La economía petrolera y minera es ya menos futuro que ayer. Venezuela no puede seguir siendo el exportador de naturaleza que ha sido desde la conquista española de Cubagua. Venezuela tiene que tejerse sobre la urdimbre de un modelo productivo e inclusivo, diversificado a lo largo de sus potencialidades regionales gratas para que florezca un turismo con vocación ecológica; una agricultura y ganadería que den vida a la tierra y permitan colonizar con venezolanos a Venezuela (Simón Rodríguez); una pequeña y mediana industria que se sirva de esas potencialidades, entre ellas las de un venezolano obligado siempre a ser creativo en lo más positivo de su viveza criolla; una sociedad de conocimiento y fomentadora de tecnologías livianas a partir de nuevos núcleos urbanos que den cobijo a una juventud que en camino viene y otra que volverá. Venezuela, no lo dudemos, tiene otros rumbos, el petrolero y minero es sólo uno, y, como sabemos, no el mejor.

El turismo hace independiente a su empresario, a su trabajador, distinción que urge superar en la visión de que todos somos mujeres y hombres de empresa, que es decir trabajadores. También la agricultura y la ganadería, la sociedad del conocimiento y la pequeña y mediana industria hacen independientes al venezolano. Desde allí podrá constituirse otro Estado, uno que viva de su sociedad y no al revés, uno que entonces, y sólo entonces, podrá volverse efectivamente democrático. Mas, para ello, para que no se quede todo en buenos deseos, en deseos que nada preñan, Venezuela tiene que repensarse y analizar sus actuales y muchos déficits, entre ellos: superar un Estado paquidérmico, volverlo eficiente y generador de justicia social; su carencia de recursos financieros, resultado en parte de falta de credibilidad y fortaleza institucional; superar una serie de actitudes psicosociales construidas desde una mentalidad cuasimítica y “positivista” que siempre juzga al venezolano en una perpetua minoría de edad, una especie de pesimismo sociológico hispanoamericano, para decirlo con Augusto Mijares; y, destaquemos como déficit mayor, el poco carácter orgánico de nuestra sociedad, nuestro déficit serio de organización, el más serio quizás, en otras palabras, nuestra muy grave carencia de capital social.
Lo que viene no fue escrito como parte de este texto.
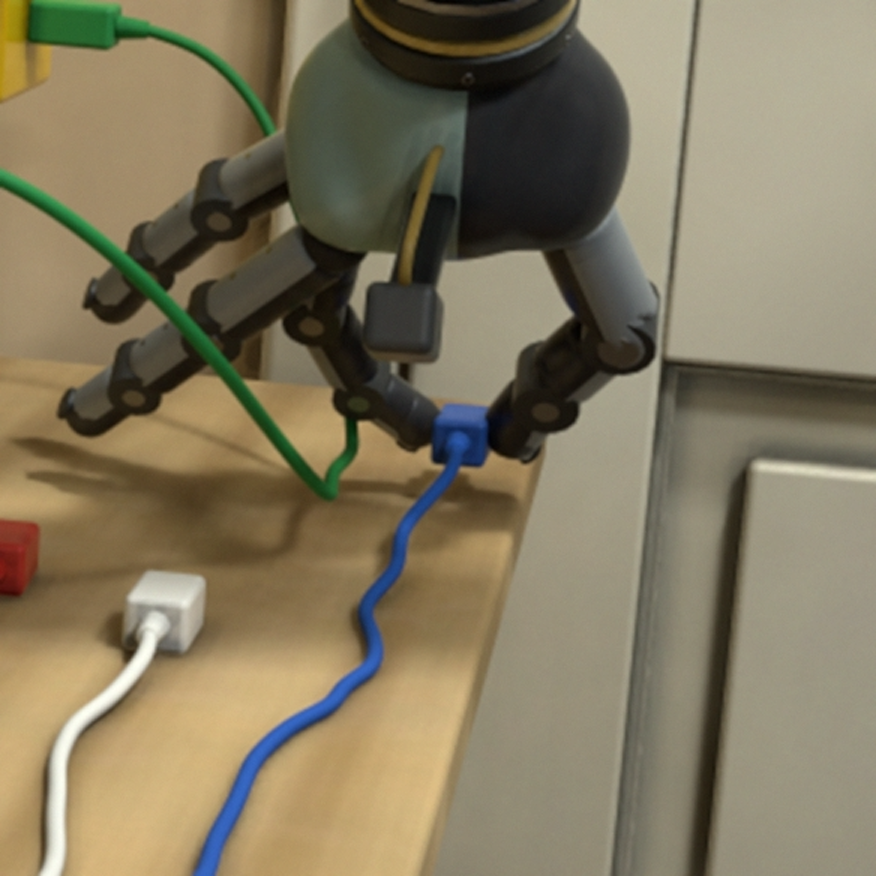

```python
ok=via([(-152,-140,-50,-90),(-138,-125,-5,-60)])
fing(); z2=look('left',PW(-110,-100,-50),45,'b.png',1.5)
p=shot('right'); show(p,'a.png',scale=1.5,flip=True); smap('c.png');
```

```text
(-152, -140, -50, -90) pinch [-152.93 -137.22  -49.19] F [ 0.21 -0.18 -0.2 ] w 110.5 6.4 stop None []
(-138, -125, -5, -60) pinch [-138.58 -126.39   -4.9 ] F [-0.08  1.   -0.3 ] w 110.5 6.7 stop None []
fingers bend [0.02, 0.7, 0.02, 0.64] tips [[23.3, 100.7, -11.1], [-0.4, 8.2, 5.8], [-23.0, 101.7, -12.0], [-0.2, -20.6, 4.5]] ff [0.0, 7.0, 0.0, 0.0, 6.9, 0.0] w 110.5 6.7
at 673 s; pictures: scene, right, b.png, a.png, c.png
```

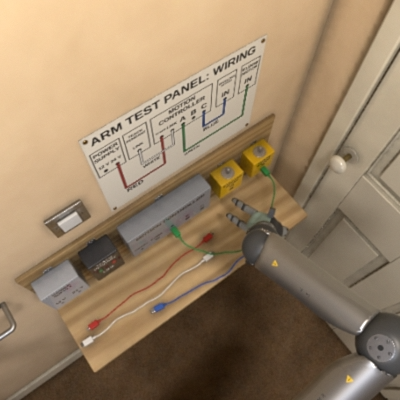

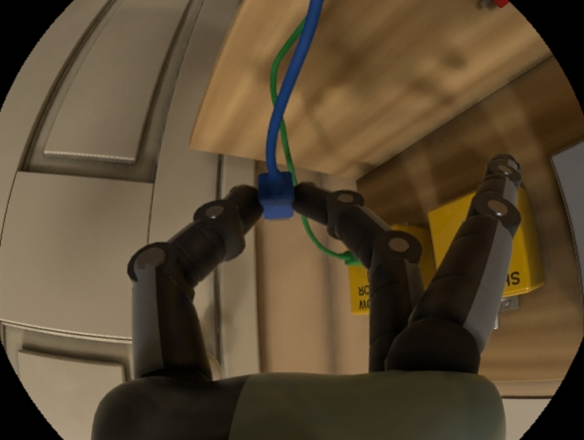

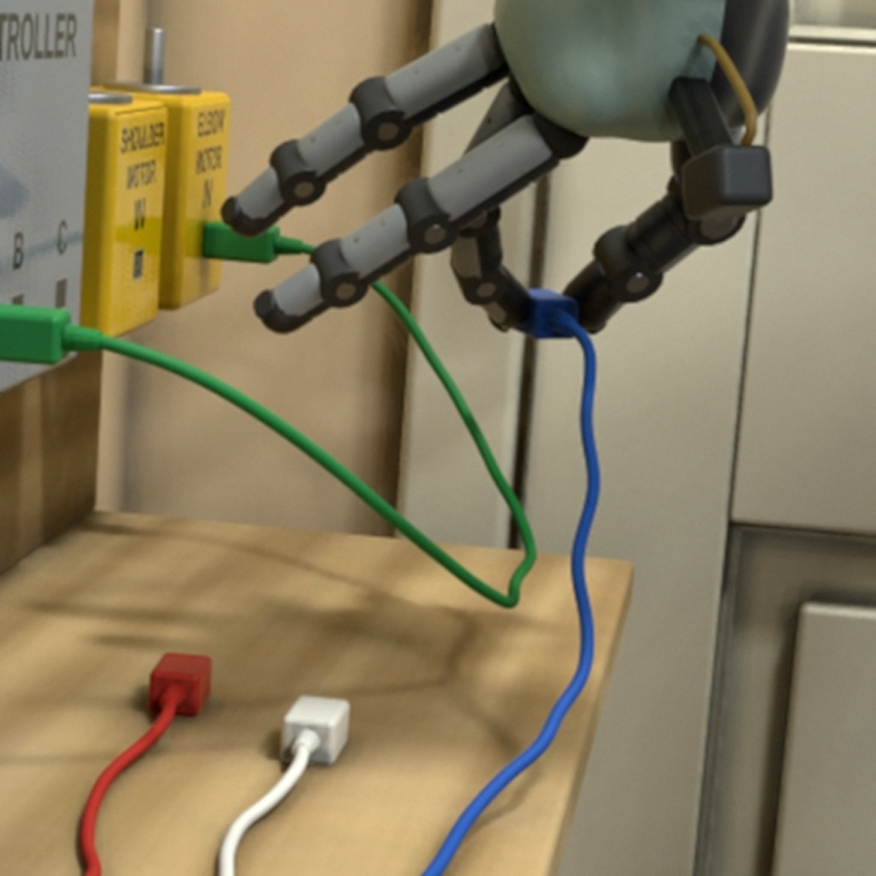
¿Tenemos material los venezolanos para superar estos y otros déficits? Pues el mismo que tienen los alemanes, los japoneses, los warao, los chinos, los sudafricanos o los indios. Genéticamente no tenemos mayores diferencias ni tampoco las hay entre los bebés de los retenes de nuestras maternidades una vez que nacen, salvo por los gravísimos problemas de desnutrición que hoy padecen nuestras madres. Los problemas a superar que hemos mencionado vienen después del nacer, algo después: en las condiciones sociales que contribuyen a formar la persona que somos. No cabe en este artículo desarrollar la naturaleza de las condiciones deficitarias nombradas y las vías de su superación. La magnitud de esta tarea no es personal sino colectiva, sólo un concierto de instrumentos muy diferentes en manos de una coreografía de múltiples actores puede pintar el cuadro en el que se proyecte el país polifónico que anhelamos. Prometemos, no obstante, ofrecer esbozos en próximos artículos para fomentar el diálogo razonado en torno a la empresa llamada Venezuela que podemos realizar conjugando inteligencia y buenos deseos.

Mariano Picón-Salas fue uno de no pocos pensadores que amó la venezolanidad. Se dedicó a comprendernos. Entendió bien, como se lee en el epígrafe de este escrito, que lo sociocultural, lo político y lo económico no se tejen por separado. En sus páginas, y en las de muchos otros que oportunamente mencionaremos, encontraremos buena savia para nutrir el pensar para el caminar propuesto. Simón Rodríguez nos orienta: colonicemos a Venezuela con venezolanos.